Convergence analysis of Schwarz-like methods for degenerate elliptic-parabolic equations

TL;DR

This paper proves convergence of Schwarz-like domain decomposition methods for nonlinear, degenerate elliptic-parabolic PDEs, enabling parallel solutions for complex diffusion models.

Contribution

It introduces a novel convergence proof for Schwarz-like methods applied to nonlinear degenerate PDEs using a nonlinear framework based on monotone operator theory.

Findings

Proves convergence of Schwarz-like methods for degenerate elliptic-parabolic equations.

Uses a nonlinear framework based on monotone operators for the proof.

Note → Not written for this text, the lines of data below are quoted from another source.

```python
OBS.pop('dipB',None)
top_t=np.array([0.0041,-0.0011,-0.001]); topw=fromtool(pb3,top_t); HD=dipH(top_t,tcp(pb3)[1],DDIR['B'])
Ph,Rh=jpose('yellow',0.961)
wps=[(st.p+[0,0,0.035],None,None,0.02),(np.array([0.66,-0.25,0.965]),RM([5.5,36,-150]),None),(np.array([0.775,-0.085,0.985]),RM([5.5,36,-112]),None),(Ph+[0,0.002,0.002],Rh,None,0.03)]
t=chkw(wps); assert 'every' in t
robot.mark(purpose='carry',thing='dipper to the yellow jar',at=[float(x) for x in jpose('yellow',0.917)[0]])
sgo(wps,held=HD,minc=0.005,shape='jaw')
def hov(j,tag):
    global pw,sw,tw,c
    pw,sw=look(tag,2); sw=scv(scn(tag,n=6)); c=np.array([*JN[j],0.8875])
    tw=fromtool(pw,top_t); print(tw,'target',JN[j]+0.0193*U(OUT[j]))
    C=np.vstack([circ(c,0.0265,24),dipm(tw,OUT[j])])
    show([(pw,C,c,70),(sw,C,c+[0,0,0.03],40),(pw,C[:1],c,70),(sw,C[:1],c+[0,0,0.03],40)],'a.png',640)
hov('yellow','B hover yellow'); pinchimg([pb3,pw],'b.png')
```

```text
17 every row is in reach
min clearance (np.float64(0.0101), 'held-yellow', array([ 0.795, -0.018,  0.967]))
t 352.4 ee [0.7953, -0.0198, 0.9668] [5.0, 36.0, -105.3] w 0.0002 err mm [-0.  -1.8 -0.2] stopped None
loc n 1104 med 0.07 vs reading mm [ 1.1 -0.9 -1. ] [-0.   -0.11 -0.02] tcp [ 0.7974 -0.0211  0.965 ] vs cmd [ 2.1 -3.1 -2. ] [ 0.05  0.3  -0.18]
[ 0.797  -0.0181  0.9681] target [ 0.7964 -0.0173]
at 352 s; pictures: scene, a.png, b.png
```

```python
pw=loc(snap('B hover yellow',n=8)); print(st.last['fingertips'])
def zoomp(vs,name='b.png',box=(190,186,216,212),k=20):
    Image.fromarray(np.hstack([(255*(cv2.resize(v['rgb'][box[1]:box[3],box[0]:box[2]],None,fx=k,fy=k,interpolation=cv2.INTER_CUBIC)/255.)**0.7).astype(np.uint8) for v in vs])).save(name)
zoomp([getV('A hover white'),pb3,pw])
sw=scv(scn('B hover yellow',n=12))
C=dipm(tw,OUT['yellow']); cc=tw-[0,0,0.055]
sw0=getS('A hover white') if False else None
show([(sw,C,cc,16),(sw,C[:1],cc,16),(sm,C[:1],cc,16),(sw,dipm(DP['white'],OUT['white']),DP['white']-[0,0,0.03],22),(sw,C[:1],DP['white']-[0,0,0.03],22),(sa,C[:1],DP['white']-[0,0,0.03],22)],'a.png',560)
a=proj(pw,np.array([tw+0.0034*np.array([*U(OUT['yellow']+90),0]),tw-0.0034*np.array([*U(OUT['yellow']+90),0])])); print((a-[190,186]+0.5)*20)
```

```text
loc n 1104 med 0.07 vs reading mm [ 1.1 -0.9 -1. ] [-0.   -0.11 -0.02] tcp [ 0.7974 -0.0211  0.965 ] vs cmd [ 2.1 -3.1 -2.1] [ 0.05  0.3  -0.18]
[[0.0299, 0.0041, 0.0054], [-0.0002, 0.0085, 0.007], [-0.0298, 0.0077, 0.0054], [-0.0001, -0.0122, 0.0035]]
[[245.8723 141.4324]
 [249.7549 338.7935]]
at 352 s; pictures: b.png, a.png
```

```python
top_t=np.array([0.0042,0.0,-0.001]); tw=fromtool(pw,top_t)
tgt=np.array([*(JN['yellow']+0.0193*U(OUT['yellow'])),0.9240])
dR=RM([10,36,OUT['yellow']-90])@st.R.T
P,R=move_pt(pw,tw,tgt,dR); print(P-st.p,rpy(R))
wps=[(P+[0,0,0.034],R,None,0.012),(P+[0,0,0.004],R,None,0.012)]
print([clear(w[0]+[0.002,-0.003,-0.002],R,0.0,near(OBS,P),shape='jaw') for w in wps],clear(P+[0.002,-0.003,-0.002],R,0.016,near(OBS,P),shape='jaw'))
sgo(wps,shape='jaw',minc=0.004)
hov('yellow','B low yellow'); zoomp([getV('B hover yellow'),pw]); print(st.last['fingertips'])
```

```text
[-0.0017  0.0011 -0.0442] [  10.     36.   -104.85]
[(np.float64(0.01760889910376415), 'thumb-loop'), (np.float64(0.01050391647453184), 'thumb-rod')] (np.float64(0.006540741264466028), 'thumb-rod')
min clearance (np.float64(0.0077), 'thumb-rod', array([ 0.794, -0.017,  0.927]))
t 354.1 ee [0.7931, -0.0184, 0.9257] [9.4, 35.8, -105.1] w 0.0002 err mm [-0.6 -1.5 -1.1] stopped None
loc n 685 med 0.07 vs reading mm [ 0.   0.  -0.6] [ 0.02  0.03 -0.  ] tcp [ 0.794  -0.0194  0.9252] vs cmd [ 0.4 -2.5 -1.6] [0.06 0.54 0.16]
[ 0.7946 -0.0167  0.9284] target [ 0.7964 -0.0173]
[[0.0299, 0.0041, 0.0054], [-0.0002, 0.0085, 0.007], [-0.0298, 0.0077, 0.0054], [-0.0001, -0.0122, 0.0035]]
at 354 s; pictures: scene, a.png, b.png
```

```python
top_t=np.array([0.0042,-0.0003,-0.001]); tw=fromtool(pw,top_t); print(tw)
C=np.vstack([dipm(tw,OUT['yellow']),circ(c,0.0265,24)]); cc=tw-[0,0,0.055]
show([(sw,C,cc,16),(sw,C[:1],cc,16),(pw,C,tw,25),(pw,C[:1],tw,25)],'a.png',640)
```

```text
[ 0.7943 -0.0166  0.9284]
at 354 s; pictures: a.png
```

Applicable to nonlinear diffusion processes with a $p$-structure.

Abstract

Convergence is proven for Schwarz-like methods applied to degenerate elliptic-parabolic equations with a $p$-structure. This family of PDEs, e.g., arises when modelling nonlinear diffusion processes. The Schwarz-like approximation methods are based on decomposing the space-time domain into overlapping subdomains, which enables parallel implementations. The methods are derived by introducing a pseudo-time component and applying time integrators of splitting type, which are time stepped towards infinity. This approach of decomposing the space-time domain is related to Schwarz waveform relaxation methods, but the methods considered here have the advantage that they can be proven to converge when applied to nonlinear parabolic, or even degenerate elliptic-parabolic, PDEs. We prove convergence by deriving a nonlinear framework based on the abstract theory for monotone operators and the existence theory for degenerate elliptic-parabolic equations.